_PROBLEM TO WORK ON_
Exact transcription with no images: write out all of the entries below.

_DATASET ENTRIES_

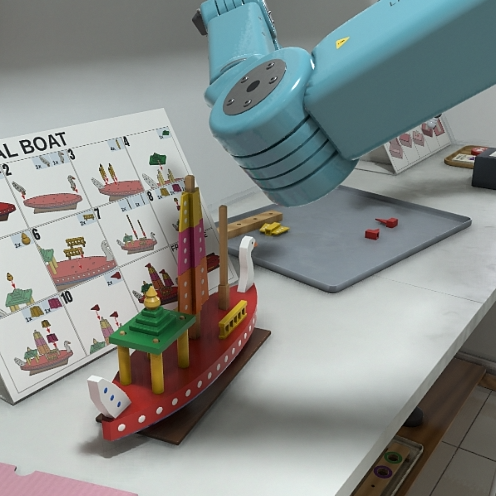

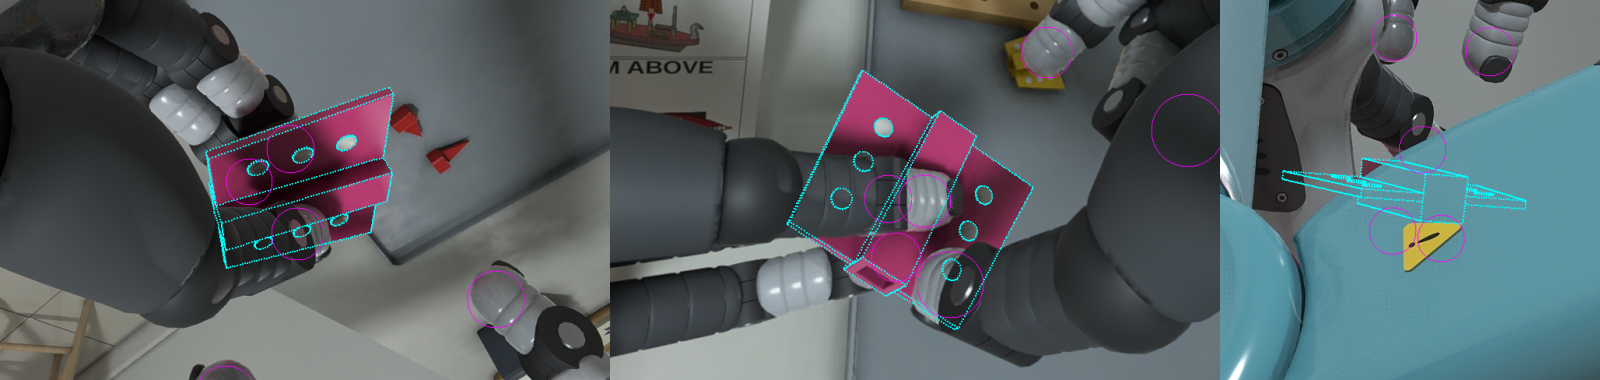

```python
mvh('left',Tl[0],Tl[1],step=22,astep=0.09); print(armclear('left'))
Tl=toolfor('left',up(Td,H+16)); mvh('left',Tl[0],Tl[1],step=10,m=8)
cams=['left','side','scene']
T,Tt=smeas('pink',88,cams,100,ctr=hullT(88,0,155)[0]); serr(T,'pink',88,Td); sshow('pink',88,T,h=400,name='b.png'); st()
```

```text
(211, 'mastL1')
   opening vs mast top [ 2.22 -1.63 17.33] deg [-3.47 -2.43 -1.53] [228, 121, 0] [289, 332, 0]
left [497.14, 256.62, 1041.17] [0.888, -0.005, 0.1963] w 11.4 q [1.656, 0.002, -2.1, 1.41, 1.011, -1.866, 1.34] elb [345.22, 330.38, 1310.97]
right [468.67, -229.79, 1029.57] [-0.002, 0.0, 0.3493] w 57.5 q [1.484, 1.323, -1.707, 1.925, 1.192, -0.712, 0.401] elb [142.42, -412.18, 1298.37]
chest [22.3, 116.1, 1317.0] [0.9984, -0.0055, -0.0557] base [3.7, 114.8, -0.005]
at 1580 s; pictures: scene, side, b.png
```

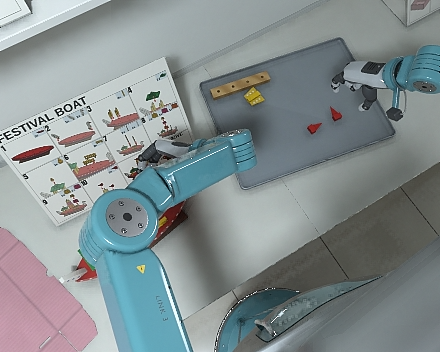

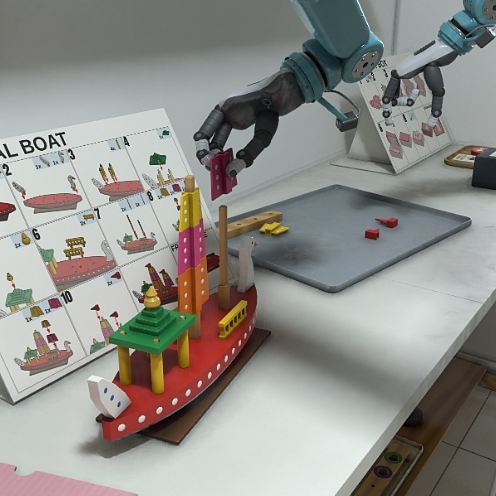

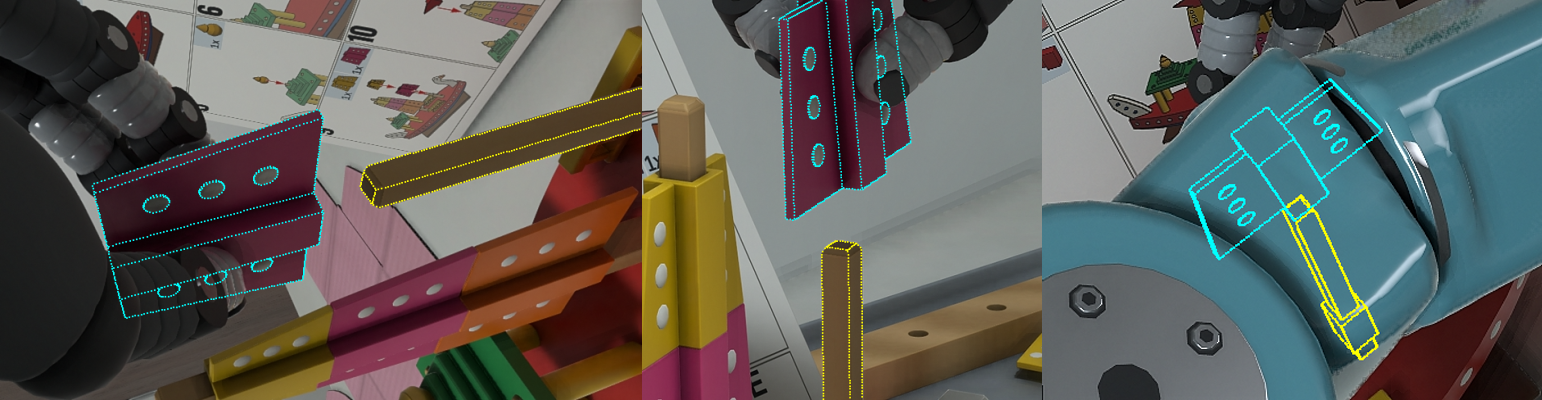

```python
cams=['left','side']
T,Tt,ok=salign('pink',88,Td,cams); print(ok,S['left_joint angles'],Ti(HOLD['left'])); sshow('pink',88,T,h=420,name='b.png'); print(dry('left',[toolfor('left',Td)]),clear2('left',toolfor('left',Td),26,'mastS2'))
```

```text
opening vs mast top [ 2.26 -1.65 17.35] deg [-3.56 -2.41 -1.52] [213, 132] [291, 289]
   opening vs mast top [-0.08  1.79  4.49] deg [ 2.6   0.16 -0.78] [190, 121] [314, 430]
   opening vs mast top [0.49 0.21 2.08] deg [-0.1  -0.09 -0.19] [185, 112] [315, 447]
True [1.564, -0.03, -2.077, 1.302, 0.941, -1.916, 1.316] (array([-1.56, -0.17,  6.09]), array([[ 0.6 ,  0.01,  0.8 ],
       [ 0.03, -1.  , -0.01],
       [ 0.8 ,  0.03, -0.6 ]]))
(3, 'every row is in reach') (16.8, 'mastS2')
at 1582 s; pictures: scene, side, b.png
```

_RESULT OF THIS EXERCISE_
```python
mvh('left',Tl[0],Tl[1],step=22,astep=0.09); print(armclear('left'))
Tl=toolfor('left',up(Td,H+16)); mvh('left',Tl[0],Tl[1],step=10,m=8)
cams=['left','side','scene']
T,Tt=smeas('pink',88,cams,100,ctr=hullT(88,0,155)[0]); serr(T,'pink',88,Td); sshow('pink',88,T,h=400,name='b.png'); st()
```

```text
(211, 'mastL1')
   opening vs mast top [ 2.22 -1.63 17.33] deg [-3.47 -2.43 -1.53] [228, 121, 0] [289, 332, 0]
left [497.14, 256.62, 1041.17] [0.888, -0.005, 0.1963] w 11.4 q [1.656, 0.002, -2.1, 1.41, 1.011, -1.866, 1.34] elb [345.22, 330.38, 1310.97]
right [468.67, -229.79, 1029.57] [-0.002, 0.0, 0.3493] w 57.5 q [1.484, 1.323, -1.707, 1.925, 1.192, -0.712, 0.401] elb [142.42, -412.18, 1298.37]
chest [22.3, 116.1, 1317.0] [0.9984, -0.0055, -0.0557] base [3.7, 114.8, -0.005]
at 1580 s; pictures: scene, side, b.png
```




```python
cams=['left','side']
T,Tt,ok=salign('pink',88,Td,cams); print(ok,S['left_joint angles'],Ti(HOLD['left'])); sshow('pink',88,T,h=420,name='b.png'); print(dry('left',[toolfor('left',Td)]),clear2('left',toolfor('left',Td),26,'mastS2'))
```

```text
opening vs mast top [ 2.26 -1.65 17.35] deg [-3.56 -2.41 -1.52] [213, 132] [291, 289]
   opening vs mast top [-0.08  1.79  4.49] deg [ 2.6   0.16 -0.78] [190, 121] [314, 430]
   opening vs mast top [0.49 0.21 2.08] deg [-0.1  -0.09 -0.19] [185, 112] [315, 447]
True [1.564, -0.03, -2.077, 1.302, 0.941, -1.916, 1.316] (array([-1.56, -0.17,  6.09]), array([[ 0.6 ,  0.01,  0.8 ],
       [ 0.03, -1.  , -0.01],
       [ 0.8 ,  0.03, -0.6 ]]))
(3, 'every row is in reach') (16.8, 'mastS2')
at 1582 s; pictures: scene, side, b.png
```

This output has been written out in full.